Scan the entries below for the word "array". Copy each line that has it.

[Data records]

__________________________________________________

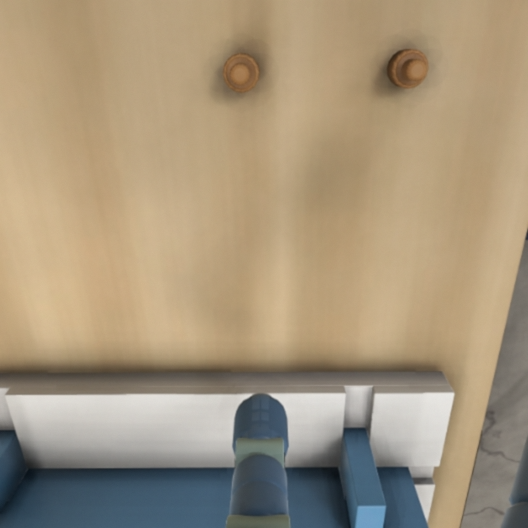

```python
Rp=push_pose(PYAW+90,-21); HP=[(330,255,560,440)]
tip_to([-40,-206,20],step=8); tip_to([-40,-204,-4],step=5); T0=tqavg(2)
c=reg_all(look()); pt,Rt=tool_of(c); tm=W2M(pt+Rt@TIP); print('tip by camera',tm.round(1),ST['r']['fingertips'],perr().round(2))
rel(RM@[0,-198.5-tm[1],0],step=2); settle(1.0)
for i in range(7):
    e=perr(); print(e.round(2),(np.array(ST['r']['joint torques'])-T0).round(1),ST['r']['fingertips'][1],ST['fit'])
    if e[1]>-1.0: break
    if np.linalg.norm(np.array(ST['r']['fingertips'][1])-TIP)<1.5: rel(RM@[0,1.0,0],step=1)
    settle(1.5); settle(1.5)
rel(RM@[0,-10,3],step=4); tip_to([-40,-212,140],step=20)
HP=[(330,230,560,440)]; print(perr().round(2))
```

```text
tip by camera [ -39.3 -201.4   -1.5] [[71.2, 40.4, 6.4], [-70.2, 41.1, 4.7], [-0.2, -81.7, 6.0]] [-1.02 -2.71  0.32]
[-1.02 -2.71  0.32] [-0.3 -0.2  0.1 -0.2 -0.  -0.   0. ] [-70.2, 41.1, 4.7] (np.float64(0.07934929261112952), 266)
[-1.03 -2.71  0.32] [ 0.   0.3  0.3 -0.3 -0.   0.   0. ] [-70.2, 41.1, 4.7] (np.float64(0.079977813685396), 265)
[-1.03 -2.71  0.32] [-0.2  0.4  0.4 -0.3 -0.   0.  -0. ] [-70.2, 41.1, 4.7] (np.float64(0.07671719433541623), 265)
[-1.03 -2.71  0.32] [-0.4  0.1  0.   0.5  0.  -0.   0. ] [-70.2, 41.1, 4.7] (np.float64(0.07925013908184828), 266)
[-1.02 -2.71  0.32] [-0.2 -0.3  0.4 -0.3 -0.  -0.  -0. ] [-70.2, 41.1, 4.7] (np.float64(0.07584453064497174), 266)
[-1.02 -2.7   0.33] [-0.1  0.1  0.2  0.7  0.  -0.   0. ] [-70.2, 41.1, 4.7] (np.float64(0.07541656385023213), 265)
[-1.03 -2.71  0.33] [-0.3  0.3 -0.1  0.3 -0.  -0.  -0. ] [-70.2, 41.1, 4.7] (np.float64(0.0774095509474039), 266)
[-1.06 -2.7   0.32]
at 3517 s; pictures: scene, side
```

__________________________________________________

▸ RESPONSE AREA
    e=perr(); print(e.round(2),(np.array(ST['r']['joint torques'])-T0).round(1),ST['r']['fingertips'][1],ST['fit'])
    if np.linalg.norm(np.array(ST['r']['fingertips'][1])-TIP)<1.5: rel(RM@[0,1.0,0],step=1)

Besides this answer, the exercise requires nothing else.